I see these great vintage shops with beautiful and reasonably priced dresses and I used to wonder why it doesn't feel right to buy them or even to venture into the store.
But I figured it out. I think most of the joy in getting dressed is in the chase. The looking for it and finding it and deciding what to make out of it and after lots of seam-ripping and background noise of the original Law and Order, coming out with some sort of finished product with crooked contrast stitching and asymmetrical curves.
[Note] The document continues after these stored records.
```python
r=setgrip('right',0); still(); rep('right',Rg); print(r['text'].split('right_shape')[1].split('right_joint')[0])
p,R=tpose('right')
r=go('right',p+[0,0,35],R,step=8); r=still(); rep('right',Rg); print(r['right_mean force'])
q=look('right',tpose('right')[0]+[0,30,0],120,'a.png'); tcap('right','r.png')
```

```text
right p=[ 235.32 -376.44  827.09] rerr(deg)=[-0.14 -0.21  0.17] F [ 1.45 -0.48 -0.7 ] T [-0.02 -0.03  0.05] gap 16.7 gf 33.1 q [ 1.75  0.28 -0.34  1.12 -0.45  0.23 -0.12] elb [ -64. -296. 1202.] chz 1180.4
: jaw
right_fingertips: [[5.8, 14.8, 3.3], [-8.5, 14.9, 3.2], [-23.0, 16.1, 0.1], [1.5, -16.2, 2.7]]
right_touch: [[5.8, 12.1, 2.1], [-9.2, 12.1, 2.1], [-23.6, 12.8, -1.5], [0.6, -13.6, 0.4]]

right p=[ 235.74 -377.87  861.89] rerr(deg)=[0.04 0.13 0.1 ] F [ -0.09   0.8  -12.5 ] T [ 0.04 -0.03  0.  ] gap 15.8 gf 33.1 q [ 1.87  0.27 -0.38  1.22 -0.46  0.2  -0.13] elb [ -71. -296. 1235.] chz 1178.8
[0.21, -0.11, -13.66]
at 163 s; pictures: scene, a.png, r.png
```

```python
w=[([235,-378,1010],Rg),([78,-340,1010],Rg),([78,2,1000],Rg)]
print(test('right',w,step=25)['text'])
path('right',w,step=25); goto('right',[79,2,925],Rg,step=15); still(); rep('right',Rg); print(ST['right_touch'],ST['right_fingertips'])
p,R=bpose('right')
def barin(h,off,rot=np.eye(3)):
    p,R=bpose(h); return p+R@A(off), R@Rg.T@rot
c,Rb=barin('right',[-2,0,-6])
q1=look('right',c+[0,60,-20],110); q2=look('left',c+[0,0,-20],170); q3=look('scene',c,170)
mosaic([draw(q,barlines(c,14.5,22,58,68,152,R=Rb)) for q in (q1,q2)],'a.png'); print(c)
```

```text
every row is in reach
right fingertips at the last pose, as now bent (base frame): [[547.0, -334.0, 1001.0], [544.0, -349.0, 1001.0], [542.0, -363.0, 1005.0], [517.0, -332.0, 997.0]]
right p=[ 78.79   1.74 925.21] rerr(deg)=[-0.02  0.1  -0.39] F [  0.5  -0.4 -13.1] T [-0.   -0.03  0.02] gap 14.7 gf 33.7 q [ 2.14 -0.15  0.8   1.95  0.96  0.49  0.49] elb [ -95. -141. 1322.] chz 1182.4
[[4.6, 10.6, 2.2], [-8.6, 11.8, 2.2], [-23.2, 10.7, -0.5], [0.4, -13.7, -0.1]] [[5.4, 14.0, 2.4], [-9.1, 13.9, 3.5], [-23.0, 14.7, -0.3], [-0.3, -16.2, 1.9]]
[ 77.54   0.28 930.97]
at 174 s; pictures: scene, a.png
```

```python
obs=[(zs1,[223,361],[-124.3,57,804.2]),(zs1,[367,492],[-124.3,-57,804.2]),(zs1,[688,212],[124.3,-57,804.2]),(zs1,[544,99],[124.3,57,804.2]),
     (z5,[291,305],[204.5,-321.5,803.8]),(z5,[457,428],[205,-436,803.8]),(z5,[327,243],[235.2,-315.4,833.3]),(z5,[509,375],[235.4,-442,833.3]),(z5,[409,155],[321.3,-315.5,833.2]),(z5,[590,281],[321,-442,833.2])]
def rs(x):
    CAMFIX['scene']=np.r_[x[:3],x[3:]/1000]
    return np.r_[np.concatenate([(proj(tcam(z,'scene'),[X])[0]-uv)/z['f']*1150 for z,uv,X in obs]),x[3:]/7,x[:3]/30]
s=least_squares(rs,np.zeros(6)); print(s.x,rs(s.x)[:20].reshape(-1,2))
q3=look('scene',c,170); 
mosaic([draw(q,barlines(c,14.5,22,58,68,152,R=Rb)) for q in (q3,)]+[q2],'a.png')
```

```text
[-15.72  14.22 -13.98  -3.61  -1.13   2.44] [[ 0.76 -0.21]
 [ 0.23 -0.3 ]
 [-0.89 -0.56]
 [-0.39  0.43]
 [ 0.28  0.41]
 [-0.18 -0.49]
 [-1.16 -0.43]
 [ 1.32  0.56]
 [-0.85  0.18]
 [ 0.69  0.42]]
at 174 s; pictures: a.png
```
I usually wear it the next day or soon after, and fifty percent of the time I realize after a few hours of wearing it that I got a little too excited the night before and while it was awesome in theory, that Liz Claiborne dress that I was so pumped to wear can't really be rocked properly with a hijab.
And then there is the strange satisfaction of watching the slow decay of the clothes, where the seams rip open because I didn't reinforce them or I tailored them so closely to a temporary body with no room for adjustments for winter weight.
Sometimes I face the strange situation of discovering something on the article of clothing that refers to the living body that was once in it, like a stain or mending or a nametag. One of my latest sweaters turned out to have what looks like a bloodstain, and in the shape of a bird or the type of dinosaur that flies. Sometimes I can't resist googling the name on the nametag and then get super creeped out if they live close to Buffalo, as was the case here. What'd you do, Pete? A woodshop accident? Did you go and get yourself stabbed? Is is coffee? Did your future wife spill it on you and that's how you met?
Those stay at the bottom of the projects pile. Except this one, where I decided to make a bird-shaped hole and fill it with something else.
So this is where we find ourselves. And unless I someday become a businesswoman or a shepherd's wife or a farmer's daughter, this is where I'll stay for a while.